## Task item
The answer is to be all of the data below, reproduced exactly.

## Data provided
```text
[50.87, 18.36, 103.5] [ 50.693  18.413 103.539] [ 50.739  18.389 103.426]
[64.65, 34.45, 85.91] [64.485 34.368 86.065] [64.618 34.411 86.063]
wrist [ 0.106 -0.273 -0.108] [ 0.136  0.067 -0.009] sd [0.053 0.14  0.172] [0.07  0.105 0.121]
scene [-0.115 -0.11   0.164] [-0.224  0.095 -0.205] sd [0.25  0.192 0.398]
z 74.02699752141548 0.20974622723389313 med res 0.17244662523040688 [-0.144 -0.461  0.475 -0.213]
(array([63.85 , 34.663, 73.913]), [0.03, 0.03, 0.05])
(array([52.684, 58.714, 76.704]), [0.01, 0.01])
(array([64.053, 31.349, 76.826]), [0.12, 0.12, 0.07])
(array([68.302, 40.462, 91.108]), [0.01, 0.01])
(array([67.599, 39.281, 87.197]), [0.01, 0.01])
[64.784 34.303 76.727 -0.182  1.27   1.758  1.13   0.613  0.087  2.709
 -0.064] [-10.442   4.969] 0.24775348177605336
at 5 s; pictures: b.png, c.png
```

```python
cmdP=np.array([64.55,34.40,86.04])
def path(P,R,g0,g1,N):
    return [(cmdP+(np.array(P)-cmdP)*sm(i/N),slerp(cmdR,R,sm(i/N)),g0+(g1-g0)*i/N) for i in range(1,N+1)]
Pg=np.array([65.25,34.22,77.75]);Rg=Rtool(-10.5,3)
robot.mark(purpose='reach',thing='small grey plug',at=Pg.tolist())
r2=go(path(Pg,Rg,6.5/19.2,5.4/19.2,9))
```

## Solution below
```text
[50.87, 18.36, 103.5] [ 50.693  18.413 103.539] [ 50.739  18.389 103.426]
[64.65, 34.45, 85.91] [64.485 34.368 86.065] [64.618 34.411 86.063]
wrist [ 0.106 -0.273 -0.108] [ 0.136  0.067 -0.009] sd [0.053 0.14  0.172] [0.07  0.105 0.121]
scene [-0.115 -0.11   0.164] [-0.224  0.095 -0.205] sd [0.25  0.192 0.398]
z 74.02699752141548 0.20974622723389313 med res 0.17244662523040688 [-0.144 -0.461  0.475 -0.213]
(array([63.85 , 34.663, 73.913]), [0.03, 0.03, 0.05])
(array([52.684, 58.714, 76.704]), [0.01, 0.01])
(array([64.053, 31.349, 76.826]), [0.12, 0.12, 0.07])
(array([68.302, 40.462, 91.108]), [0.01, 0.01])
(array([67.599, 39.281, 87.197]), [0.01, 0.01])
[64.784 34.303 76.727 -0.182  1.27   1.758  1.13   0.613  0.087  2.709
 -0.064] [-10.442   4.969] 0.24775348177605336
at 5 s; pictures: b.png, c.png
```

```python
cmdP=np.array([64.55,34.40,86.04])
def path(P,R,g0,g1,N):
    return [(cmdP+(np.array(P)-cmdP)*sm(i/N),slerp(cmdR,R,sm(i/N)),g0+(g1-g0)*i/N) for i in range(1,N+1)]
Pg=np.array([65.25,34.22,77.75]);Rg=Rtool(-10.5,3)
robot.mark(purpose='reach',thing='small grey plug',at=Pg.tolist())
r2=go(path(Pg,Rg,6.5/19.2,5.4/19.2,9))
```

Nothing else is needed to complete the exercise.